While I love this material in performance and consider myself a proud member of the live art family. But I also love that, with stage blood, it’s the opposite. It sits ready in bottles, in vats, in pellets - and it is essentially paint. Highly charged paint. In Blood Show, we make its largest design gesture with 75 litres of stage blood nightly. We commit to turning the white carpeted set completely red every night, as the set itself seems to tear its own skin off and euphorically bleed. From a stage management perspective, that’s a nightmare of course!

For over ten years, I’ve wanted to see someone totally covered in fake blood onstage. In 2012, I made a show called Big Hits with my company GETINTHEBACKOFTHEVAN. We worked with guest performer Craig Hambling whose entrance onto the stage was bare chested, his torso covered in fake blood, apropos of nothing. Another of the performers had previously warned the audience that Craig was a ‘bit of an attention seeker’. His entrance was a gag and he was only on stage for a short while before the others told him “You can take the blood off now, Craig”, at which point he started a long process of cleaning it off with wet wipes.
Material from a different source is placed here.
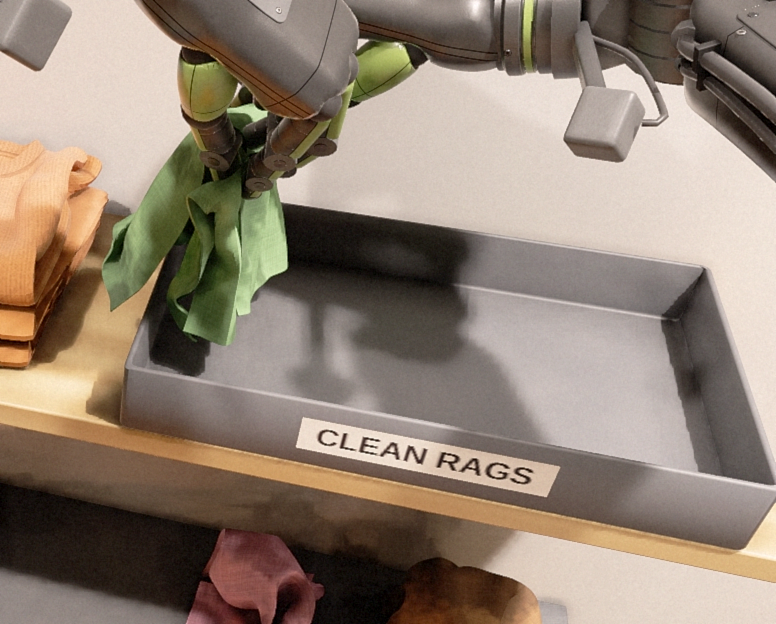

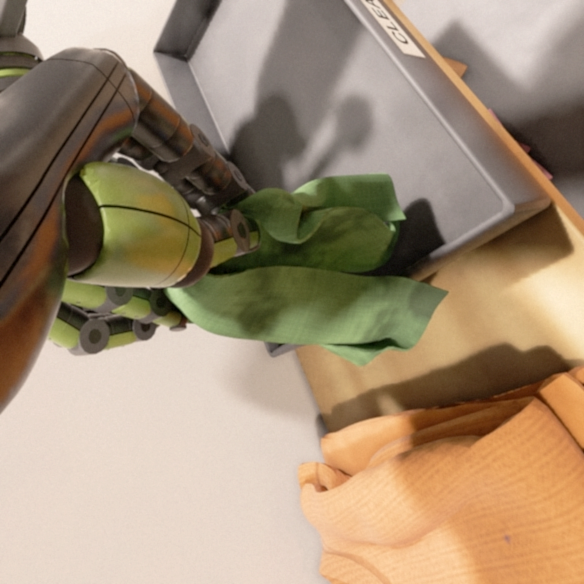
There was a joyful, cheeky, wrongheaded ‘too muchness’ about the use of blood in that moment, its fakeness, the use of it for effect, it existing as image and image alone. 

I knew I wanted to come back to this, build on it, find the show that grows from this image and here we are with Blood Show. And happily, I’m joined again in this piece by Craig. Craig is a fight director and has choreographed all the stage violence in Blood Show. The beautiful thing about stage fighting (just like stage blood) is it has to be resolutely not the thing, in order to look like the thing.

Stage violence is extremely unviolent. It is utterly based on trust and communication. Don’t get me wrong, it’s exhausting. It does cost a lot from the performers’ bodies, not in the creation of violence, but in the creation of the illusion of violence. And so we end up back at my favourite real bodily fluid to put on stage, under all that blood - sweat, sweat, sweat.

Blood Show will be at the Battersea Arts Centre from 12-23 November.